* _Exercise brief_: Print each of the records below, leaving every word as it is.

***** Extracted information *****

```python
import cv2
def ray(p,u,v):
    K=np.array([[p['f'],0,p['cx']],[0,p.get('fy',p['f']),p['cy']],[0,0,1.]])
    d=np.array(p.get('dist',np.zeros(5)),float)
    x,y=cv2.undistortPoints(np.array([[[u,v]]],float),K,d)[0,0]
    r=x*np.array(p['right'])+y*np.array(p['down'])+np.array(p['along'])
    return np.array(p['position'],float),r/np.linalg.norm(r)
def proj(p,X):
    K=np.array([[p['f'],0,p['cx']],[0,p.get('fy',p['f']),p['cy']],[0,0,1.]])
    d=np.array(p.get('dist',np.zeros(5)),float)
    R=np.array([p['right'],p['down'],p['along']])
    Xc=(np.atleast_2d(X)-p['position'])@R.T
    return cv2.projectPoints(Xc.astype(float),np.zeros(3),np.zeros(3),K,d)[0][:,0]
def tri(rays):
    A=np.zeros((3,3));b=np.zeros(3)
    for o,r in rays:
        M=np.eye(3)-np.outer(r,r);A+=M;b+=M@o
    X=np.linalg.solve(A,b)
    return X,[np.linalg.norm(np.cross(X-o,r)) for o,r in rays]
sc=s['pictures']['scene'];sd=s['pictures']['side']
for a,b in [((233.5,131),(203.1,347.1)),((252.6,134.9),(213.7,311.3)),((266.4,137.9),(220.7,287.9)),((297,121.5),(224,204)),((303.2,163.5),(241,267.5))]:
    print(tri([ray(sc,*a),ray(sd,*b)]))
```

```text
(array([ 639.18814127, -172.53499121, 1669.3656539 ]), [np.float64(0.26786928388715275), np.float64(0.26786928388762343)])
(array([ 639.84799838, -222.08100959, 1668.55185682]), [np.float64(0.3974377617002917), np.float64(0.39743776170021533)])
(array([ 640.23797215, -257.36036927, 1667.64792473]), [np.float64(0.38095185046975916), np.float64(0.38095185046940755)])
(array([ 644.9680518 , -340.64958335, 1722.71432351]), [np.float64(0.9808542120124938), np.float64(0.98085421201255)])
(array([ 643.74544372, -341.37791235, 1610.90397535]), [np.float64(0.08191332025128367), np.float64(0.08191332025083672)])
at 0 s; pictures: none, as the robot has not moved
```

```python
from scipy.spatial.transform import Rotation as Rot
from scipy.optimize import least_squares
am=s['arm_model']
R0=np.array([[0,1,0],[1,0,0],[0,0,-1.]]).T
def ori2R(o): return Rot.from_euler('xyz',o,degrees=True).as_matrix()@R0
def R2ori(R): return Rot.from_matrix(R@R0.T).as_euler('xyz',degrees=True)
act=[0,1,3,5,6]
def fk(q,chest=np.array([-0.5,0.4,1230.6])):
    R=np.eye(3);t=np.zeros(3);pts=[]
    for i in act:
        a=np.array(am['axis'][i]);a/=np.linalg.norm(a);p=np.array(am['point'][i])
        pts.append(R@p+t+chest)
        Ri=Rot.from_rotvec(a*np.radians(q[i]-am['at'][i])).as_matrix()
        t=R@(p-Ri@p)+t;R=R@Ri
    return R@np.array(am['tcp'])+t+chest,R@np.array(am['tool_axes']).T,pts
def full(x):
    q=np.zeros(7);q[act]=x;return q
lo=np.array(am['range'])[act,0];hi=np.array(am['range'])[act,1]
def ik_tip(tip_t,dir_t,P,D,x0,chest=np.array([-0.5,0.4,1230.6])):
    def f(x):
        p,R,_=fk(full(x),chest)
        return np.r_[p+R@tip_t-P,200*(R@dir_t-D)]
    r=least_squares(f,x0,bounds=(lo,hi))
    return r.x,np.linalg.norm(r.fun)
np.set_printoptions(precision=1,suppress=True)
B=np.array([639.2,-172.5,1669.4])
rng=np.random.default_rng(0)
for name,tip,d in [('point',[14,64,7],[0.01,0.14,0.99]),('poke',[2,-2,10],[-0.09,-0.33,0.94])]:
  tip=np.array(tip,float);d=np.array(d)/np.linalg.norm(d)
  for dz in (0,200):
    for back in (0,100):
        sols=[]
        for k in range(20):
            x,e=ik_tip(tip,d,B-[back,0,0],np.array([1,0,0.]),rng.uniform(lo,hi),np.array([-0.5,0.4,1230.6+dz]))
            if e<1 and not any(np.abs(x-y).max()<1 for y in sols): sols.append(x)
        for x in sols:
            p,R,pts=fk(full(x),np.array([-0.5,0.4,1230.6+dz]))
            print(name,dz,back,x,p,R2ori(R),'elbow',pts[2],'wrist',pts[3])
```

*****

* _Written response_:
```python
import cv2
def ray(p,u,v):
    K=np.array([[p['f'],0,p['cx']],[0,p.get('fy',p['f']),p['cy']],[0,0,1.]])
    d=np.array(p.get('dist',np.zeros(5)),float)
    x,y=cv2.undistortPoints(np.array([[[u,v]]],float),K,d)[0,0]
    r=x*np.array(p['right'])+y*np.array(p['down'])+np.array(p['along'])
    return np.array(p['position'],float),r/np.linalg.norm(r)
def proj(p,X):
    K=np.array([[p['f'],0,p['cx']],[0,p.get('fy',p['f']),p['cy']],[0,0,1.]])
    d=np.array(p.get('dist',np.zeros(5)),float)
    R=np.array([p['right'],p['down'],p['along']])
    Xc=(np.atleast_2d(X)-p['position'])@R.T
    return cv2.projectPoints(Xc.astype(float),np.zeros(3),np.zeros(3),K,d)[0][:,0]
def tri(rays):
    A=np.zeros((3,3));b=np.zeros(3)
    for o,r in rays:
        M=np.eye(3)-np.outer(r,r);A+=M;b+=M@o
    X=np.linalg.solve(A,b)
    return X,[np.linalg.norm(np.cross(X-o,r)) for o,r in rays]
sc=s['pictures']['scene'];sd=s['pictures']['side']
for a,b in [((233.5,131),(203.1,347.1)),((252.6,134.9),(213.7,311.3)),((266.4,137.9),(220.7,287.9)),((297,121.5),(224,204)),((303.2,163.5),(241,267.5))]:
    print(tri([ray(sc,*a),ray(sd,*b)]))
```

```text
(array([ 639.18814127, -172.53499121, 1669.3656539 ]), [np.float64(0.26786928388715275), np.float64(0.26786928388762343)])
(array([ 639.84799838, -222.08100959, 1668.55185682]), [np.float64(0.3974377617002917), np.float64(0.39743776170021533)])
(array([ 640.23797215, -257.36036927, 1667.64792473]), [np.float64(0.38095185046975916), np.float64(0.38095185046940755)])
(array([ 644.9680518 , -340.64958335, 1722.71432351]), [np.float64(0.9808542120124938), np.float64(0.98085421201255)])
(array([ 643.74544372, -341.37791235, 1610.90397535]), [np.float64(0.08191332025128367), np.float64(0.08191332025083672)])
at 0 s; pictures: none, as the robot has not moved
```

```python
from scipy.spatial.transform import Rotation as Rot
from scipy.optimize import least_squares
am=s['arm_model']
R0=np.array([[0,1,0],[1,0,0],[0,0,-1.]]).T
def ori2R(o): return Rot.from_euler('xyz',o,degrees=True).as_matrix()@R0
def R2ori(R): return Rot.from_matrix(R@R0.T).as_euler('xyz',degrees=True)
act=[0,1,3,5,6]
def fk(q,chest=np.array([-0.5,0.4,1230.6])):
    R=np.eye(3);t=np.zeros(3);pts=[]
    for i in act:
        a=np.array(am['axis'][i]);a/=np.linalg.norm(a);p=np.array(am['point'][i])
        pts.append(R@p+t+chest)
        Ri=Rot.from_rotvec(a*np.radians(q[i]-am['at'][i])).as_matrix()
        t=R@(p-Ri@p)+t;R=R@Ri
    return R@np.array(am['tcp'])+t+chest,R@np.array(am['tool_axes']).T,pts
def full(x):
    q=np.zeros(7);q[act]=x;return q
lo=np.array(am['range'])[act,0];hi=np.array(am['range'])[act,1]
def ik_tip(tip_t,dir_t,P,D,x0,chest=np.array([-0.5,0.4,1230.6])):
    def f(x):
        p,R,_=fk(full(x),chest)
        return np.r_[p+R@tip_t-P,200*(R@dir_t-D)]
    r=least_squares(f,x0,bounds=(lo,hi))
    return r.x,np.linalg.norm(r.fun)
np.set_printoptions(precision=1,suppress=True)
B=np.array([639.2,-172.5,1669.4])
rng=np.random.default_rng(0)
for name,tip,d in [('point',[14,64,7],[0.01,0.14,0.99]),('poke',[2,-2,10],[-0.09,-0.33,0.94])]:
  tip=np.array(tip,float);d=np.array(d)/np.linalg.norm(d)
  for dz in (0,200):
    for back in (0,100):
        sols=[]
        for k in range(20):
            x,e=ik_tip(tip,d,B-[back,0,0],np.array([1,0,0.]),rng.uniform(lo,hi),np.array([-0.5,0.4,1230.6+dz]))
            if e<1 and not any(np.abs(x-y).max()<1 for y in sols): sols.append(x)
        for x in sols:
            p,R,pts=fk(full(x),np.array([-0.5,0.4,1230.6+dz]))
            print(name,dz,back,x,p,R2ori(R),'elbow',pts[2],'wrist',pts[3])
```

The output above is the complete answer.